Overall, the congregation is taking it well, he said. It was tougher on some than others, and then there were the Elliotts. “The Elliotts especially,” he stressed. “They were members of the old Throop Church north of Washington. They’ve already been through one closing already. They know the feeling.”

***

“My wife and I grew up in a little country church about ten, twelve miles southwest of here in a little community called Throop,” Norman Elliott said. “It used to have a store and a blacksmith shop and a school and a church, a lot of things. Now there’s a marker where it once was.”

When going through some of his parents’ belongings, he came across a report written in 1957 entitled “Regarding the Continuance of the Throop Evangelical United Brethren Church.” It listed population trends of the two townships nearest to the church, Coleman and Strawberry, where most of the parishioners lived.

“There had been a tremendous decrease in population of those two townships that pretty well paralleled the decrease in membership and attendance at that church,” he said. The parallels were similar to that of Morrowville nearly 50 years later.

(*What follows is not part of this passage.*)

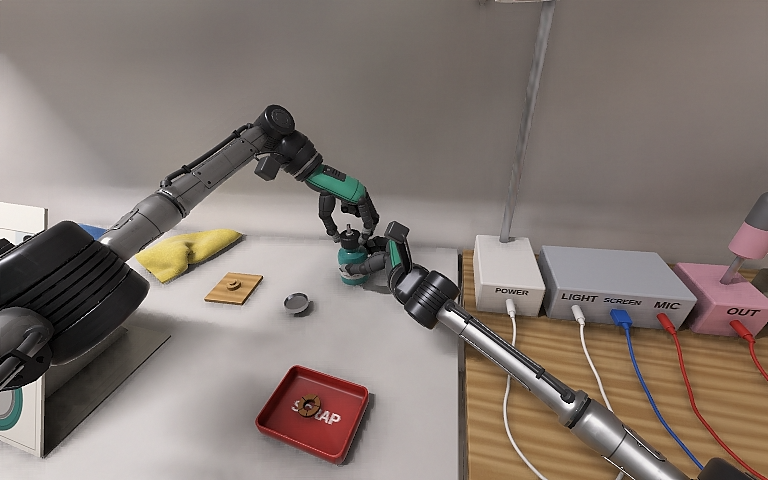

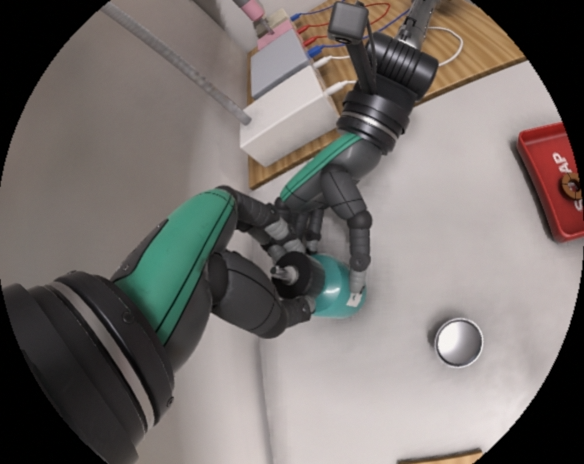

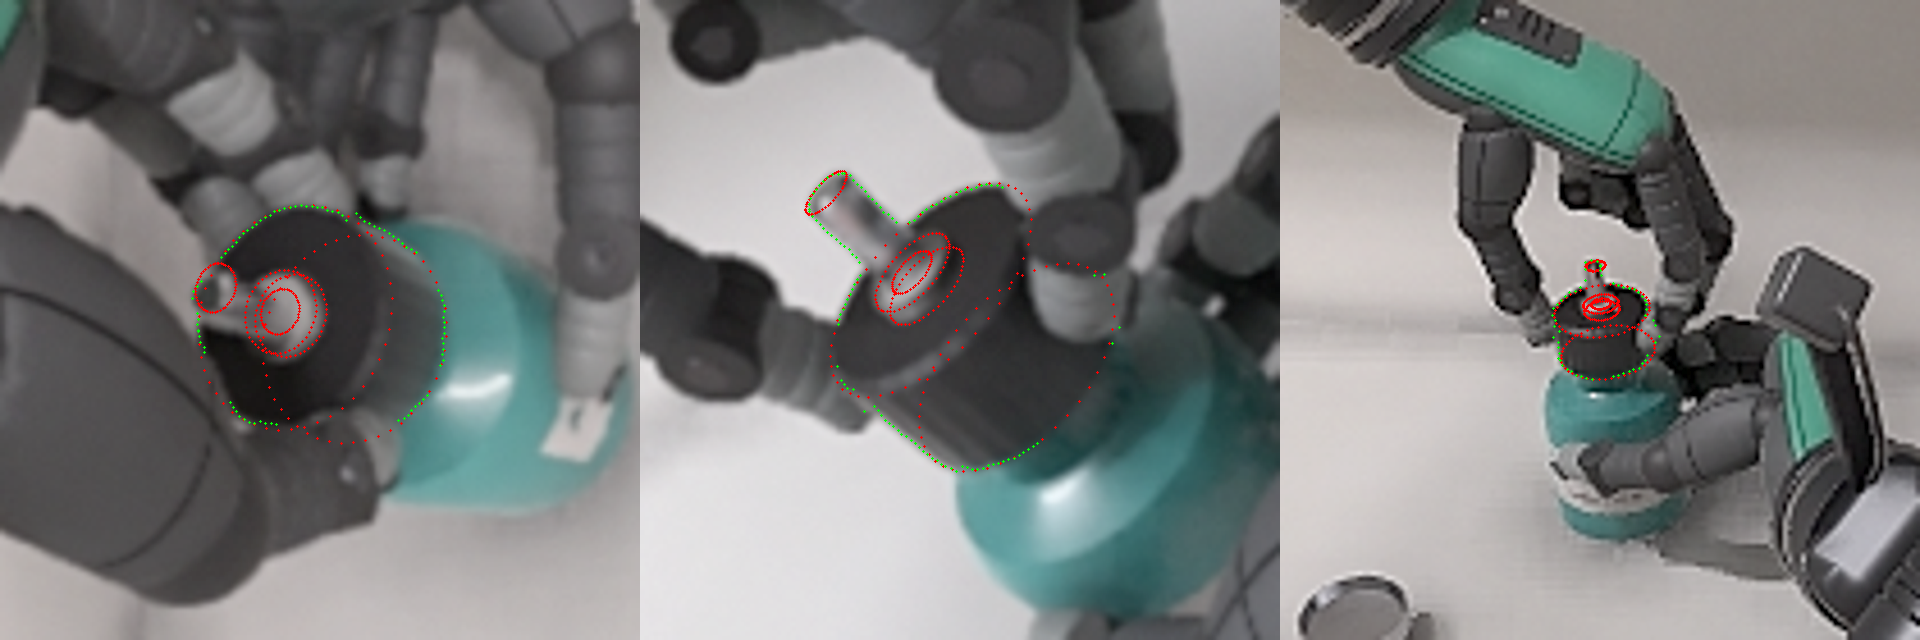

But what caught his eye was a statement near the end of the report. “’There’s no disgrace in closing a church when you just run out of people,’” he said. After a pause, he added, “That’s essentially what we’ve done.”

That same statement was put to the Morrowville congregation in a series of letters sent to each member. The last letter said that on the 10th of November a decision would be made whether to continue services at the Morrowville United Methodist Church.

“I think people have become accustomed what’s going on with the demographics of the area,” Elliott said. “This is kind of a barometer to go by. In 1968, when Janet and I first got married and started living here, there were 120 students in high school. There are now 30. There’s been a general decline in the population over the last thirty-plus years, as with every county from here to Colorado. It’s just what’s going on in this part of the country.”

Not one person questioned the closing of the church. “It’s probably not a real shock,” Elliott said.
“We’re not closing a church, we’re closing an attendance center,” he added. “The church is the people, not the building.”

***

“There’s a lot of things missing when there’s not a lot of people in church,” said Mary Sawyer. She tilted her head toward the room, empty now except for the small knot of parishioners congregating at the back. The other churches in the parish have more families and children, and the addition will be welcome, she said.

From the vestibule the entire sanctuary is visible, a one-room affair with a small balcony and belfry up a cramped flight of stairs. Helen Elder, who’s been attending the church since she was six years old—that would have been in the 1930s, she says—pointed to the balcony and said that’s where Sunday School services were once held. They were all boys and one girl, she said. And there—she pointed to the front of the church, near the podium—was where the ladies met, and the men were here, near the back, and the junior high kids were on the platform. Some kids even had Sunday School in the belfry.

“In that little room?” asked Nancy Tice, one of the youngest members. Elder nodded.

“We saw it coming,” said Junior Sawyer, a member since the 1950s. It was just like the rest of the rural experience, he said. “We just have to adjust to it as it weakens.”

After a short visitation, the remaining members of the church filed out into the crisp December morning. The sun shone wanly from a clear blue sky and shadows were long in the street. One by one, they started their vehicles and drove off, leaving the street abandoned all the way to the edge of town.

Inside, sunlight spilled through the blinds, warming the wooden pews worn smooth by the posteriors of generations of worshipers. A banner on the wall read “Morrowville United Methodist Church—1886-1986.” All that remained were the dust motes shining in the still air and the silence. The church was gone. Only the building remained.